Development and thermo-mechanical reliability assessment of fiber reinforced polymers in lightweight PV modules towards vehicle-integrated photovoltaics

Weight reduction by omitting the use of bulky glass in c-Si photovoltaic (PV) modules is an important consideration of module development for vehicle-integrated photovoltaics (VIPV). Various approaches to achieve lightweight modules are proposed, yet there are many concerns regarding the reliability of such modules compared to standard glass-glass or glass-backsheet configurations. In this work, we investigate the thermo-mechanical behavior of LW modules with a multiwire design specifically aiming to VIPV applications. The developed modules consist of a commercially available carbon-fiber reinforced polypropylene backsheet and are compared to glass-fiber reinforced polypropylene backsheet modules. To enhance the thermo-mechanical reliability, polymer encapsulant and interconnection foil are substituted by glass-fiber reinforced composite encapsulant with the carbon-fiber reinforced polypropylene backsheet, thereby leading to ∼2.9% fill factor (FF) decrease with a limited degradation after 200 thermal cycles.
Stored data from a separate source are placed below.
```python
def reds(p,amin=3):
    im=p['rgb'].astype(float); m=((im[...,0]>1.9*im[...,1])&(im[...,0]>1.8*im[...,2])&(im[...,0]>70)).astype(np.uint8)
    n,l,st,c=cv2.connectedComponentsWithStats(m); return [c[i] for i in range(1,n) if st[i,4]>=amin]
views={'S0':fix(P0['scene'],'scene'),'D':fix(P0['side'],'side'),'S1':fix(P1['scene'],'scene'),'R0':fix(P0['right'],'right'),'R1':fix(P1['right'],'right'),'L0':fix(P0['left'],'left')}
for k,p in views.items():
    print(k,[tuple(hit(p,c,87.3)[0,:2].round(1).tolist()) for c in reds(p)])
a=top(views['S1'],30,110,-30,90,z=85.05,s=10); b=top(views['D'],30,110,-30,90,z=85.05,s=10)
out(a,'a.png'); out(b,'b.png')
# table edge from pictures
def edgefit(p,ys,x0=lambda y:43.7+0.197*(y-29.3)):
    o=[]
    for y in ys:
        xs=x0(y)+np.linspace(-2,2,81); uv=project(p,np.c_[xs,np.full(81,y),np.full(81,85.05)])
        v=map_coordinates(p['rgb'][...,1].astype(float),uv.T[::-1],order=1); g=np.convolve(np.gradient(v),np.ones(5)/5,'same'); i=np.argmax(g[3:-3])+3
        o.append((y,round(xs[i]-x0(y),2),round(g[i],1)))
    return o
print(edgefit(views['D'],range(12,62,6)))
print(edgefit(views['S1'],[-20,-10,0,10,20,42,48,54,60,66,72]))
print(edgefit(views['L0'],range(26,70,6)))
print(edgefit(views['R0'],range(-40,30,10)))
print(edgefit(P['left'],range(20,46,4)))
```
A failure mechanism analysis using electroluminescence and X-ray-based micro-tomography is carried out after thermal cycling tests, clearly demonstrating that thermal stresses introduce deformation of wire interconnects. A modified high-temperature thermal cycling test (- 40 to 110 °C, 3.5 h) is implemented to observe the fast degradation of interconnects in compliance with VIPV conditions. The resulting fatigue stresses account for wire breakage in-between cells in the glass-fiber reinforced polypropylene module, while this effect is less pronounced in the carbon-fiber reinforced polypropylene backsheet module, indicating better thermo-mechanical reliability of the carbon-fiber reinforced polypropylene backsheet module. Herein, the current results could provide guidelines for lightweight PV module design (with a weight of 4.8 kg/m2) in the thermo-mechanical aspect. This research sheds light on the potential of lightweight modules specifically for VIPV applications.